In deze zaak heeft de Rechtbank Den Haag op 16 maart 2021 uitspraak gedaan in een geschil tussen een Nigeriaanse eiser en de staatssecretaris van Justitie en Veiligheid. De eiser had beroep ingesteld tegen een besluit van 22 januari 2021, waarbij hem een maatregel van bewaring was opgelegd op grond van artikel 59a, eerste lid, van de Vreemdelingenwet 2000. De maatregel was opgelegd omdat er een concreet aanknopingspunt bestond voor een overdracht onder de Dublinverordening en er een significant risico was dat de eiser zich aan het toezicht zou onttrekken. De rechtbank heeft vastgesteld dat de maatregel van bewaring op 4 februari 2021 was opgeheven, waardoor de beoordeling zich beperkte tot de vraag of de eiser recht had op schadevergoeding voor de periode van bewaring.

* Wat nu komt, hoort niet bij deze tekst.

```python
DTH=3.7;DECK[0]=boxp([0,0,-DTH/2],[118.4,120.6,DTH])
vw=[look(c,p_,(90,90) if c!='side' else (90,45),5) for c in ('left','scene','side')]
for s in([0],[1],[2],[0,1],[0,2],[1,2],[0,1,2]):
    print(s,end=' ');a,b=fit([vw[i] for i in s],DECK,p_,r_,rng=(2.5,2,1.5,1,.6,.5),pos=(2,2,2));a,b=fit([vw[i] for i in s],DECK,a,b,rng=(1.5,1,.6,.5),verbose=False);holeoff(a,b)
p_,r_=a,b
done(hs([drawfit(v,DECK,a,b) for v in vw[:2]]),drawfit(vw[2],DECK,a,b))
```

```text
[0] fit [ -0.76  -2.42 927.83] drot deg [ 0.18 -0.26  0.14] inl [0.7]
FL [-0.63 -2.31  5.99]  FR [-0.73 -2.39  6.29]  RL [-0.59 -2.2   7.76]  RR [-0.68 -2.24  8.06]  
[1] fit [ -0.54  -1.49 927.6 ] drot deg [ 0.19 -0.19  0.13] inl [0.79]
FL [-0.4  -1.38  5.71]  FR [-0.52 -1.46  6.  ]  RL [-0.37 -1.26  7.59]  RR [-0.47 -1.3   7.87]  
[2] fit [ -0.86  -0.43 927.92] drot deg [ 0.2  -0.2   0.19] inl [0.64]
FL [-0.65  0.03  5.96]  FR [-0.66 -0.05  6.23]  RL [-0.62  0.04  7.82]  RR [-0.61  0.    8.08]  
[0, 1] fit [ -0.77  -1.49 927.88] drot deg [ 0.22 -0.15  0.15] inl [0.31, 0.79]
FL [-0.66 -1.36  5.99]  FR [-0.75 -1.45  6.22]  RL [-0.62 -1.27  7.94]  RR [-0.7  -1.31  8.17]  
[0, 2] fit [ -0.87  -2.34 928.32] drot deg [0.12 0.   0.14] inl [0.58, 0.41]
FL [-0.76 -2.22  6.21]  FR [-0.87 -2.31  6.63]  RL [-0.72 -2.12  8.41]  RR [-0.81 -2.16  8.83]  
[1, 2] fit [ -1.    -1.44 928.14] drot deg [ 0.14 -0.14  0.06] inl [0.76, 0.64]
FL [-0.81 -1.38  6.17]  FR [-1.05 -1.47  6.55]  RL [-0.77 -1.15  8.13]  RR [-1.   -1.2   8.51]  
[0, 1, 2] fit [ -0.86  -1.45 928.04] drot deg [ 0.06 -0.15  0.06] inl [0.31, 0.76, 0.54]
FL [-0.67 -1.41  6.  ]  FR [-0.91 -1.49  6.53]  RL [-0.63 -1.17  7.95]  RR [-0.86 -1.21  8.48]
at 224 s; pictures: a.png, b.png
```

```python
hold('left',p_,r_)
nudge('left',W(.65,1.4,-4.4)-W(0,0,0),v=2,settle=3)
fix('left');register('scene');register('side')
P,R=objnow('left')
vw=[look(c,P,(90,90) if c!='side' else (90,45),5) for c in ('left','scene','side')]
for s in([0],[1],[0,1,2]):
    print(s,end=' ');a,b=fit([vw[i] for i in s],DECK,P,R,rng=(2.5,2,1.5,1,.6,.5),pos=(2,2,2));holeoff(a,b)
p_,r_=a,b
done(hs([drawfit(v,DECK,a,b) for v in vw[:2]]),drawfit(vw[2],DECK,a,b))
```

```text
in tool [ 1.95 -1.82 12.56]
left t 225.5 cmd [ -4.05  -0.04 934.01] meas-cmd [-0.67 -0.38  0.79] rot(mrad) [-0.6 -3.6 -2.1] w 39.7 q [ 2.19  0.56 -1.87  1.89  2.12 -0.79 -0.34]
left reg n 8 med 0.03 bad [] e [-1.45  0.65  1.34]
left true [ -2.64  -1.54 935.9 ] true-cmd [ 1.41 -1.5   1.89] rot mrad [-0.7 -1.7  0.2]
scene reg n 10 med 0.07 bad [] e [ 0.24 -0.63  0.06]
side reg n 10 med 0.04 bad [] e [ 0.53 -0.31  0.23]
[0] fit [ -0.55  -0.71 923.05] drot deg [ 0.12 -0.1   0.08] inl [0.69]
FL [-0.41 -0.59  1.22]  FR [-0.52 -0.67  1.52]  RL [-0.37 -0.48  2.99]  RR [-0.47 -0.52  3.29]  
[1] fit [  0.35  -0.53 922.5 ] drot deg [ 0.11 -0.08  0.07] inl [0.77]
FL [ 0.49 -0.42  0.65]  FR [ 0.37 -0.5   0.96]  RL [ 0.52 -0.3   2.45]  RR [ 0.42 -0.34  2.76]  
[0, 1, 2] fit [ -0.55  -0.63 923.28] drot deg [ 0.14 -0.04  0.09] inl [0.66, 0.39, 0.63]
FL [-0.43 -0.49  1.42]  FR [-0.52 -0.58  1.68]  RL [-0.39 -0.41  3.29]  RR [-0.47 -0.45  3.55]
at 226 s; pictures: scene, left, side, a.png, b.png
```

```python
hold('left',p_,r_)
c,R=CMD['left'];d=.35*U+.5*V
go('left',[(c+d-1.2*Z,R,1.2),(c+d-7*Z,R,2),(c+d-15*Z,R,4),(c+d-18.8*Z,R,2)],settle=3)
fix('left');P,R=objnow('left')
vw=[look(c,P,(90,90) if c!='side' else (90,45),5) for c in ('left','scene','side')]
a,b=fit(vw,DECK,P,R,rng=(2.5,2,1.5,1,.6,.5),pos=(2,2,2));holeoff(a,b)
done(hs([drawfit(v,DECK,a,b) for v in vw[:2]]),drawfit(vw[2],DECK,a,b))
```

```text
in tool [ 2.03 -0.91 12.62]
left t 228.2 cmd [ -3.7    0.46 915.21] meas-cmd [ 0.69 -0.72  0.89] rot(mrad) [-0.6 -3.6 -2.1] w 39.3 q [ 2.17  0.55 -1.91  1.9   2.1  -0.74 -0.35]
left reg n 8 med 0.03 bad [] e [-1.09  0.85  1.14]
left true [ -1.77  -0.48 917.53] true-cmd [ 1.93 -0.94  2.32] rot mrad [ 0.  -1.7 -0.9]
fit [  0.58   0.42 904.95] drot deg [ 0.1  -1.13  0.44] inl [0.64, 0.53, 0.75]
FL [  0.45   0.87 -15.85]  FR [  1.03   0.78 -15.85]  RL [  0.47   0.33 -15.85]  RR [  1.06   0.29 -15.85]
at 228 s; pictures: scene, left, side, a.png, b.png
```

De eiser voerde aan dat de toegang tot zijn kamer in het asielzoekerscentrum zonder zijn toestemming en zonder geldige machtiging was verkregen. Hij betwistte de geldigheid van de elektronische handtekening op de machtiging tot binnentreden, omdat de validatie aangaf dat de ondertekenaar onbekend was. De rechtbank oordeelde dat de machtiging tot binnentreden op juiste wijze was ondertekend door een bevoegde ondertekenaar en dat er geen sprake was van handelen in strijd met de Algemene wet op het binnentreden. De rechtbank concludeerde dat de bewaring niet onrechtmatig was geweest en wees het verzoek om schadevergoeding af.
De uitspraak benadrukt het belang van de geldigheid van machtigingen en de procedurele waarborgen bij het binnentreden in woningen, evenals de afweging van belangen in het kader van vreemdelingenbewaring. De rechtbank verklaarde het beroep ongegrond en wees het verzoek om schadevergoeding af, zonder aanleiding te zien voor een proceskostenveroordeling.